Background information
- Born: Thomas Joseph Leadon September 16, 1952 Rosemount, Minnesota, U.S.
- Origin: United States
- Died: March 22, 2023 (aged 70)
- Genres: Rock
- Occupation: Guitarist
- Instrument: Guitar
- Formerly of: Mudcrutch

= Tom Leadon =

American musician (1952–2023)

Thomas Joseph Leadon (/ˈlɛdən/ LED-ən; September 16, 1952 – March 22, 2023) was an American musician. He was one of the founding members of Tom Petty's original band, Mudcrutch, and remained its guitarist following its revival in 2007. He was the brother of Bernie Leadon, the former banjoist and guitarist of the Eagles.

==Biography==
In high school, Leadon was a member of the Epics in Gainesville, Florida, where he met Petty. Leadon was the lead guitarist and Petty played bass. Soon after forming Mudcrutch, with Randall Marsh on drums, the group added a second lead guitarist, Mike Campbell. Leadon and Campbell shared lead guitar solos during Mudcrutch's live shows in and around Gainesville, and also on their recording of "Up in Mississippi".

Leadon left Mudcrutch in 1972 and moved to Los Angeles, following in the footsteps of his older brother Bernie, who had recently formed the Eagles with Randy Meisner, Glenn Frey, and Don Henley. Leadon also played bass in Linda Ronstadt's band, and in 1976 joined the country-rock band Silver, which had a top 40 hit the same year with "Wham-Bam".

In 1975, the Eagles recorded one of Leadon's original songs, "Hollywood Waltz", and released it on their One of These Nights LP. The final version of the song is credited to Tom Leadon, Bernie Leadon, Frey, and Henley. Later that year Buck Owens released his own version.

Leadon later became a guitar teacher in Nashville.

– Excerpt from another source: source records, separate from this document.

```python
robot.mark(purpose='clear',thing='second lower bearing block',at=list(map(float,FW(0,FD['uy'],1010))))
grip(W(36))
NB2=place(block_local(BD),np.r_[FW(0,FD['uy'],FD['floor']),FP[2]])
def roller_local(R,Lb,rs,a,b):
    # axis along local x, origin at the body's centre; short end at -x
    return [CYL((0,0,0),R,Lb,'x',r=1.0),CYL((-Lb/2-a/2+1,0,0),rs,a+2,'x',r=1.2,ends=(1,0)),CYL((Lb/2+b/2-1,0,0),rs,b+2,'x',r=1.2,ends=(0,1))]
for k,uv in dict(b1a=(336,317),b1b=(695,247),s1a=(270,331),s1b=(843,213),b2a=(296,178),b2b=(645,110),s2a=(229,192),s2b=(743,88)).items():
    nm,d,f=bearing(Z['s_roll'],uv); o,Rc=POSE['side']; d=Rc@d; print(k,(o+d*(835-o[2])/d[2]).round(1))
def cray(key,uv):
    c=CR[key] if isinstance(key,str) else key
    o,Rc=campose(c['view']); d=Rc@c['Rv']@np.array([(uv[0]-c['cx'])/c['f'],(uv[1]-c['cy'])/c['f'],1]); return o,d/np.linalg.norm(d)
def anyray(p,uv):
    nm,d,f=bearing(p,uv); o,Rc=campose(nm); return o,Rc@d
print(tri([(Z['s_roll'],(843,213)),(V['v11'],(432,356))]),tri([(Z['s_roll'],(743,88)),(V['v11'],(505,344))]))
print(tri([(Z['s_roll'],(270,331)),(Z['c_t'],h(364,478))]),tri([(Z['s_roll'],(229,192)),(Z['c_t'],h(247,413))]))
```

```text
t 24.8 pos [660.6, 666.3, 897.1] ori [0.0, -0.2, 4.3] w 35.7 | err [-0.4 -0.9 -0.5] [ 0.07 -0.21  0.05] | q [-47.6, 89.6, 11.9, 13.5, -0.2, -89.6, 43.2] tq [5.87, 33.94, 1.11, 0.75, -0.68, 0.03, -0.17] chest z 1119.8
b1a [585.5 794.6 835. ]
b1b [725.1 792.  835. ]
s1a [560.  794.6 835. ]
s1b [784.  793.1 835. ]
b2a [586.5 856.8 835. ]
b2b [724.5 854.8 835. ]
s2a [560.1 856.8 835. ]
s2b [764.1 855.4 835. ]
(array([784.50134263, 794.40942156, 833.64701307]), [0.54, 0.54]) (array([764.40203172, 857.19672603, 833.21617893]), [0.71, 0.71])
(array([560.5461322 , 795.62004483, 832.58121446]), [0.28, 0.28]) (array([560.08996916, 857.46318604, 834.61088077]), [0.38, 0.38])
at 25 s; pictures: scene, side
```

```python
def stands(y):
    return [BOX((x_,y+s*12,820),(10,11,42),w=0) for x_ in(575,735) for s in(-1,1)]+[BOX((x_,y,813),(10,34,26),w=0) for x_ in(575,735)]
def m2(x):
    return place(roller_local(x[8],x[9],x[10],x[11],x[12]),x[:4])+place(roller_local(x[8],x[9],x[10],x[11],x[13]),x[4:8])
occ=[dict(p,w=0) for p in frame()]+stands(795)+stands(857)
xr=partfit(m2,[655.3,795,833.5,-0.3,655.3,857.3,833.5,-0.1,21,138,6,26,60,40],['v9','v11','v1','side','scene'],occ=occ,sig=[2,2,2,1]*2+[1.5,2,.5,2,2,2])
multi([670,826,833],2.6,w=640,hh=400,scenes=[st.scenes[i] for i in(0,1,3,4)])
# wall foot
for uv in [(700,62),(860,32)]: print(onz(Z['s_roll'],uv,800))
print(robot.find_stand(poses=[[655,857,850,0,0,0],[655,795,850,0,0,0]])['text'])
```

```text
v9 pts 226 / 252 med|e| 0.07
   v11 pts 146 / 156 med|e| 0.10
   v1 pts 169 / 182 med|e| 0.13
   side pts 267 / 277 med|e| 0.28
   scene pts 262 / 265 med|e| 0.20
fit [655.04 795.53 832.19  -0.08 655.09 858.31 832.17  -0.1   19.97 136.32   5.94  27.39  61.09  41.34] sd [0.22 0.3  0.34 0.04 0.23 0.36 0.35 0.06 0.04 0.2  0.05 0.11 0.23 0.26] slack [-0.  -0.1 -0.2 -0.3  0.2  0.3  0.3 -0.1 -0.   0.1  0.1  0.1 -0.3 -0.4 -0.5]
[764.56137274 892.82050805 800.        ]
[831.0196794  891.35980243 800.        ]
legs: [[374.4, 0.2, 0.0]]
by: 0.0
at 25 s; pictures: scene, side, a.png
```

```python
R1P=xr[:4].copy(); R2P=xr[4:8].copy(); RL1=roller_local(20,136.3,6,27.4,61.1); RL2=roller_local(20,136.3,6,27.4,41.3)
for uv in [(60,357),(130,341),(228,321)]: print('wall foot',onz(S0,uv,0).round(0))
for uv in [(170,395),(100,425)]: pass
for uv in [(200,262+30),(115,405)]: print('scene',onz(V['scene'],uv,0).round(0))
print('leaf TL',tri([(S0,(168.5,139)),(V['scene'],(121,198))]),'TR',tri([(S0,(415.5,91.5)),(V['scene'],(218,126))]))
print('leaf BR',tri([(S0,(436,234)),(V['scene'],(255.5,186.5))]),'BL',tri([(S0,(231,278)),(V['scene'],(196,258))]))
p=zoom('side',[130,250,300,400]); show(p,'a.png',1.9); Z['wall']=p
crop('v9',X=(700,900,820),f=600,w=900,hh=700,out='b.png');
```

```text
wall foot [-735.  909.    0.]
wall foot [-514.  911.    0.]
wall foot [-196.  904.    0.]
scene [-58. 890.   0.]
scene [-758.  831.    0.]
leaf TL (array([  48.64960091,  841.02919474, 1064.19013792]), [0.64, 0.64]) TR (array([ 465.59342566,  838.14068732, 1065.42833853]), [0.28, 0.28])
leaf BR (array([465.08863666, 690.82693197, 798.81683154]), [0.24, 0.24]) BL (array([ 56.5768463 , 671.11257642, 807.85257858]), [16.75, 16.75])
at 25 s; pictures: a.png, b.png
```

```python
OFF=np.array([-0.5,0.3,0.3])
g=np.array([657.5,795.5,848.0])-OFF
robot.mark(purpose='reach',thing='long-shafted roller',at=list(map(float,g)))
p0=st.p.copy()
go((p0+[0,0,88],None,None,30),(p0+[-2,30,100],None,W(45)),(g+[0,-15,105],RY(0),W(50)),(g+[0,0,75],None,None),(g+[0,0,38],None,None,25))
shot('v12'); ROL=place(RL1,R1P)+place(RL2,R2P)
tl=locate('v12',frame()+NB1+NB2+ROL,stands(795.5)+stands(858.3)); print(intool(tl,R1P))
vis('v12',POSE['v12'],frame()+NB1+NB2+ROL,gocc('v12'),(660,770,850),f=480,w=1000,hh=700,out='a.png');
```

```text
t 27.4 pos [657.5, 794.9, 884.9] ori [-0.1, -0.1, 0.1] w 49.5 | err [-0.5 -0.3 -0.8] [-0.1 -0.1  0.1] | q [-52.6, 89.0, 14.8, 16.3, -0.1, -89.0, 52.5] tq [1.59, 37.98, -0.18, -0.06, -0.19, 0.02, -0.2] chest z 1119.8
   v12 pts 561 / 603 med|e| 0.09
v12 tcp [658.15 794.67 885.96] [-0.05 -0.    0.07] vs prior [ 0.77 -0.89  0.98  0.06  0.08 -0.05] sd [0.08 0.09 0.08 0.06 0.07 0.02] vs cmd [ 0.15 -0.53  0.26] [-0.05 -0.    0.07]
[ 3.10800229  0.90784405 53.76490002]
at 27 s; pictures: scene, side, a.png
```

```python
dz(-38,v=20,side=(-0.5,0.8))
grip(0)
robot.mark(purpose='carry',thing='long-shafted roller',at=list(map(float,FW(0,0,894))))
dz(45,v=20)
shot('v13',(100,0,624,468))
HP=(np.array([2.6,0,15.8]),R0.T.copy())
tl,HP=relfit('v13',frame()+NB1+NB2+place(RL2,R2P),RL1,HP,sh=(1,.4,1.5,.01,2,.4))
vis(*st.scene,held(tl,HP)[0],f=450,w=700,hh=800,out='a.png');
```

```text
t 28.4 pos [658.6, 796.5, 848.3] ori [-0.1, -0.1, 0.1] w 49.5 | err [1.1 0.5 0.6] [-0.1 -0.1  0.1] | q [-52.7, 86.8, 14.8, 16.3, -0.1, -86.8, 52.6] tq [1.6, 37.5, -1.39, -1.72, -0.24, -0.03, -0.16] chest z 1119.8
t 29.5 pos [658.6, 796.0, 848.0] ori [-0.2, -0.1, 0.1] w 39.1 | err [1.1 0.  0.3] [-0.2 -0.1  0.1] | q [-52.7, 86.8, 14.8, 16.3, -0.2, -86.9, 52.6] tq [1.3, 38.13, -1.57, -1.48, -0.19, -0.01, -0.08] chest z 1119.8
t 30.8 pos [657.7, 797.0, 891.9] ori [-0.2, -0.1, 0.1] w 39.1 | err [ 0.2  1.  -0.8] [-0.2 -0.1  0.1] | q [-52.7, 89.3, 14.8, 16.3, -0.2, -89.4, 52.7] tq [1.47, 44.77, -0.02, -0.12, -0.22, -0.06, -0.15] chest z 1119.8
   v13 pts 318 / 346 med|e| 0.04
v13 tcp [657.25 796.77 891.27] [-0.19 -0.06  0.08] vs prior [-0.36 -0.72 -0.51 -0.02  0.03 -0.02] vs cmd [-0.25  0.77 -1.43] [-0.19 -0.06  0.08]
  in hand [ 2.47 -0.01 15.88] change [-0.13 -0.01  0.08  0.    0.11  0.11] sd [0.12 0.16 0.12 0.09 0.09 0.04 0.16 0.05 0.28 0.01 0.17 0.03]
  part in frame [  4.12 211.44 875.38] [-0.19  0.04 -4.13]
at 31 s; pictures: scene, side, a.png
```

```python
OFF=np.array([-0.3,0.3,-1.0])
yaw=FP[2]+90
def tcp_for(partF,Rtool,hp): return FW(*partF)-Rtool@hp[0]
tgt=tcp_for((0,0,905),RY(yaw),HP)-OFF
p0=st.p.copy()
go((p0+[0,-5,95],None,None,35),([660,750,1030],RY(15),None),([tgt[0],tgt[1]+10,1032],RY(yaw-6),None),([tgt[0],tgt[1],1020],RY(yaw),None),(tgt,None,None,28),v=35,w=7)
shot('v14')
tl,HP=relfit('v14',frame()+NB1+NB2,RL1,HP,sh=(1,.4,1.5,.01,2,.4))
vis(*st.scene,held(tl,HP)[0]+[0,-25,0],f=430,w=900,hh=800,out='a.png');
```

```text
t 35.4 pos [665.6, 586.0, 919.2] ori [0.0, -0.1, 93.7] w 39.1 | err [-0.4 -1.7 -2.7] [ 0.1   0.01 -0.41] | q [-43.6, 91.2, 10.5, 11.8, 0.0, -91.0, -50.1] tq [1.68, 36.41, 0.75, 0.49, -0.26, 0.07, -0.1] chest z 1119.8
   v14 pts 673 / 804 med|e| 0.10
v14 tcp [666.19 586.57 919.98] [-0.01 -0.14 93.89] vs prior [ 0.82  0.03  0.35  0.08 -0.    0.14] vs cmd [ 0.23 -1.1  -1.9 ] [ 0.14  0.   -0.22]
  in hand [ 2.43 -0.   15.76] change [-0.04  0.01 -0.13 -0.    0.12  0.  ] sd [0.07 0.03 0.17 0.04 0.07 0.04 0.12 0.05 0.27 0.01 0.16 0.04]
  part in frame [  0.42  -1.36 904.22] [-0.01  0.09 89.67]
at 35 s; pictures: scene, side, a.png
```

In 2007, Petty reformed Mudcrutch, which had broken up in 1975. The band recorded a self-titled debut album in 2008. Recording personnel included original band members: Petty, Leadon, Mike Campbell, and Randall Marsh. Also in this version of Mudcrutch was Benmont Tench, who had been originally brought into the band when Leadon left in 1972. The band went on to continue being intermittently active with touring, and recording a live album and a follow-up to their debut with Mudcrutch 2, in 2016. Petty died in 2017, bringing Mudcrutch's operations to a close.

In a biography, Conversations with Tom Petty, Petty credits Leadon with inspiring him to move to L.A. to try to make it as a musician.

Leadon died on March 22, 2023, at the age of 70.